The first structural reason waste is hard to eliminate is that cloud provisioning and cloud decommissioning have very different friction profiles. Provisioning a virtual machine, a database, a managed service, takes minutes and often requires nothing more than the right credentials and a command-line call. Decommissioning what you provisioned six months ago requires knowing it exists, knowing whether any active workloads depend on it, getting someone to approve the shutdown, and actually doing it. The friction goes in one direction. Organizations optimize for the thing that is easy, which is provisioning, and they systematically underinvest in the harder side of the lifecycle.
The second structural reason is that cloud pricing is genuinely opaque. The major providers have pricing structures that reward sophisticated buyers who invest in understanding reserved instances, savings plans, committed use discounts, spot pricing, and tiered storage classes. Organizations that do not have the expertise to navigate these structures are effectively paying a premium for the same compute that a more sophisticated buyer gets cheaper. The provider's incentive is not to help you optimize your bill.

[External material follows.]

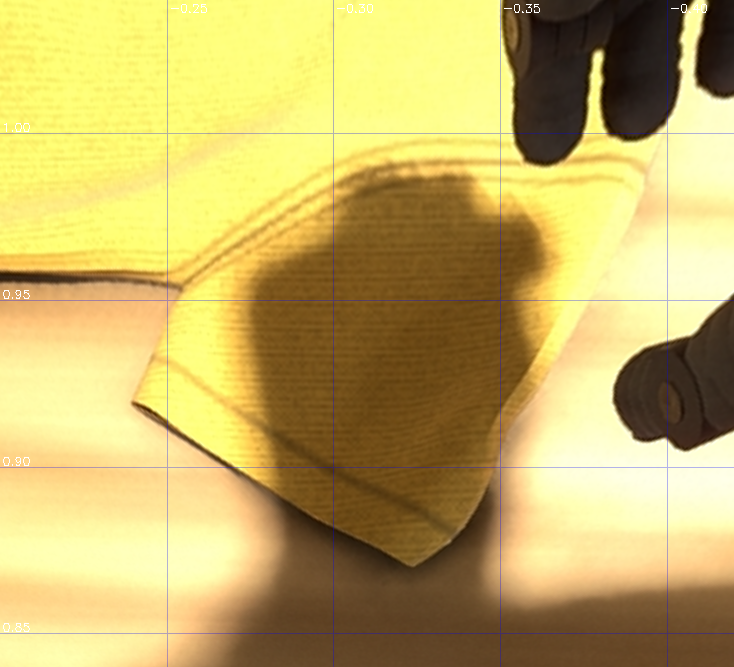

The provider's incentive is to run your workloads. The bill is your problem to understand, and understanding it is a non-trivial skill that many organizations have not built.
The third structural reason is that cloud spend decisions are distributed while the waste problem is aggregate. A product team spins up a test environment. A data team provisions an analytics cluster for a quarterly project. A developer leaves staging infrastructure running because decommissioning it is technically someone else's job and nobody is enforcing the policy. Each of these individual decisions has a reasonable local justification. The accumulated result, visible only at an organizational level, is a cloud bill with 27% waste embedded in it that no single team owns or feels responsible for.
This is where I find the DeLone and McLean IS Success Model (2003) genuinely useful as an analytical frame. DeLone and McLean argued that IS success depends on system quality, information quality, service quality, and the organizational processes that turn those into use and ultimately into net benefit. The interesting thing about cloud cost governance is that the "system quality" component, the tooling for tracking spend, tagging resources, generating anomaly alerts, recommending rightsizing, is commercially mature. AWS Cost Explorer, Azure Cost Management, and third-party platforms from vendors like CloudHealth and Apptio are real, functional tools. The information quality is available. The service quality, through FinOps consultants and managed service providers, is available.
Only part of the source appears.